Golden Hind. The romantic name conjured up images of imperial glory, of full-rigged merchant ships and pith helmets and Bengal Lancers. From the cabins of the Empire-class flying boats passengers could gaze down on the Nile, on the vastness of India, on nomadic desert caravans. The Empire boats carried the flag to the outposts of the world. They maintained, briefly, the illusion that Britannia still ruled not only the waves but perhaps even the skies.
20
Boats of the Reich
Elsewhere in Europe, swastikas had begun to adorn the tails of Deutsche Luft Hansa aircraft. With the rise of the Third Reich, the general suspicion of all things German deepened in Britain, France, and the United States.
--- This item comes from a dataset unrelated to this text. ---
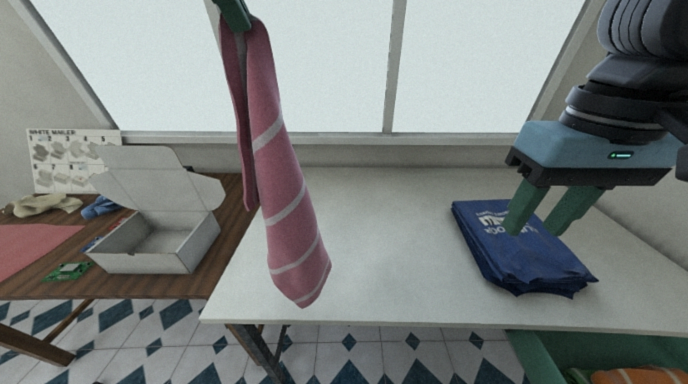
Germany’s flag-carrier, DLH, found itself largely ignored in the negotiating of North Atlantic air facilities.
Britain controlled the landing rights in Shannon, Bermuda, and Newfoundland. France’s Aéropostale, prior to its demise, had negotiated exclusive access to the Azores base at Horta. The Americans, in the person of Juan Trippe, controlled the rights to the eastern shore of the United States. The Germans had no card of their own to play.
But ambitious Germany had already launched what was the first transatlantic commercial air service with the airships Graf Zeppelin and, later, the Hindenburg. With catapult ships in the South Atlantic, Wal flying boats were flying a regular mail service.
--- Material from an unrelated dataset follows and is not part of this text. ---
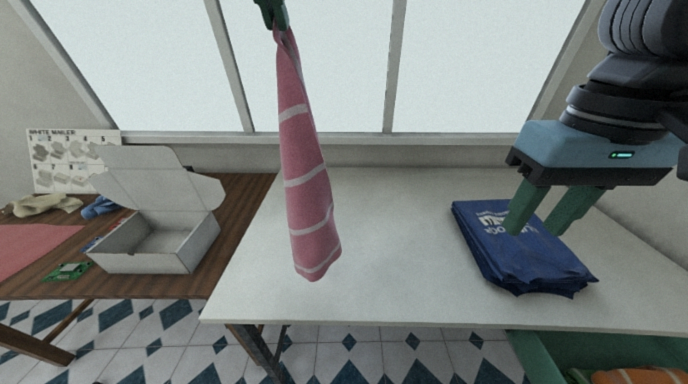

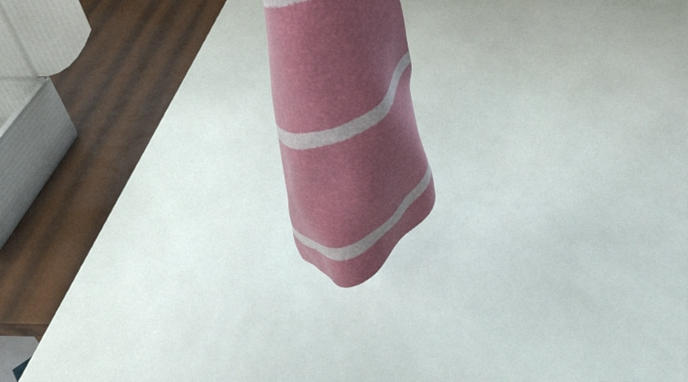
Now the Third Reich placed its bets on a new series of Dornier flying boats. The first of these, the Do 18, was a direct descendant of the Wal. Her seventy-seven-foot nine-inch tapered wing was parasol-mounted on a faired centerline pyl
on. The two tandem-mounted Junkers Jumo 540/600-horsepower diesel engines were slickly cowled into the center section of the wing. Six of these handsome aircraft went to DLH, and the remainder of the production series were marked for Luftwaffe duty.1
In the summer of 1936 DLH obtained agreement from the British and the Americans to operate an experimental mail service in the North Atlantic. The agreement contained numerous restrictions, including limits on the amount and type of mail and allowing the use of Newfoundland bases only in the event of inclement weather.2
Two DLH Do 18s, christened Zephir and Aeolus, were stationed aboard the depot ship Schwabenland. In September the pair took off from the Azores on separate headline-grabbing flights. Zephir flew nonstop to New York in twenty-two hours twelve minutes, arriving with a reserve of ten hours’ fuel. On the same day Aeolus flew directly to Bermuda in eighteen and a quarter hours and then continued on to join her sister ship in New York.
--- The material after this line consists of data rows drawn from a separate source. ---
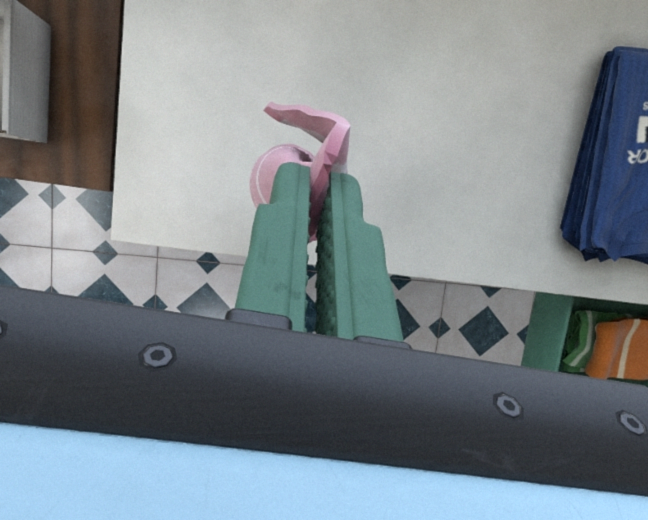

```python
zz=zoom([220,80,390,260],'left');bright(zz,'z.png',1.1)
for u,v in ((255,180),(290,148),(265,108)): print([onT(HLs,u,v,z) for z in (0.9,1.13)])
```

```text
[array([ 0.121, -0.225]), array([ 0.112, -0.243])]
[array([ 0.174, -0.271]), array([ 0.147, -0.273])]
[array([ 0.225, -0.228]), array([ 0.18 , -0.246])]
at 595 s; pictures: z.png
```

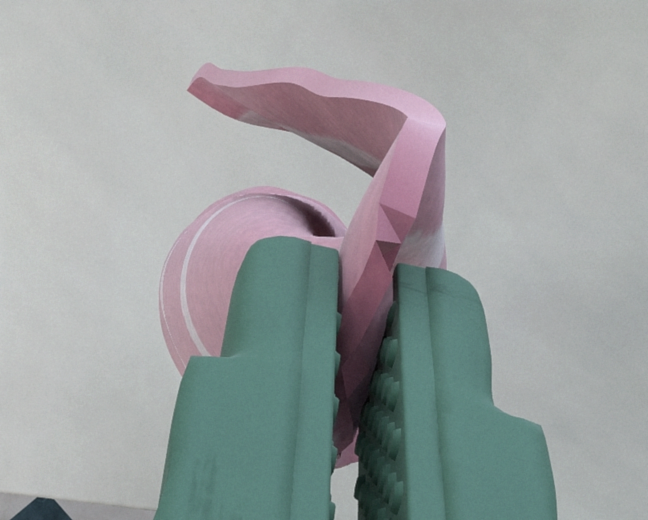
In March 1938 a Do 18, modified for a heavier maximum weight and given an extended wing span, was catapulted from the Westfalen in the English Channel. The Dornier flew southwestward over the Atlantic, nonstop to Brazil, an astonishing journey of 5,214 miles in a flight time of forty-three hours. This feat captured the world’s straight-line distance record, which had been set at 4,447 miles by a Japanese Kawanishi H8K2 Emily flying boat.3
The depot ships dragged behind them a large canvas apron that was used to flatten the water for the landing mail plane. In rough seas, oil was poured on the water to calm the waves. The mail plane would be hoisted aboard by crane, refueled, then catapulted on her way again. The German catapults used propellants of compressed air, accelerating the flying boats down a 110-foot track from zero to ninety-five miles per hour in two seconds. To stretch their range, the mail planes would often fly for the next several hours only a few feet above the sea, riding the cushion of air beneath their wings called ground effect.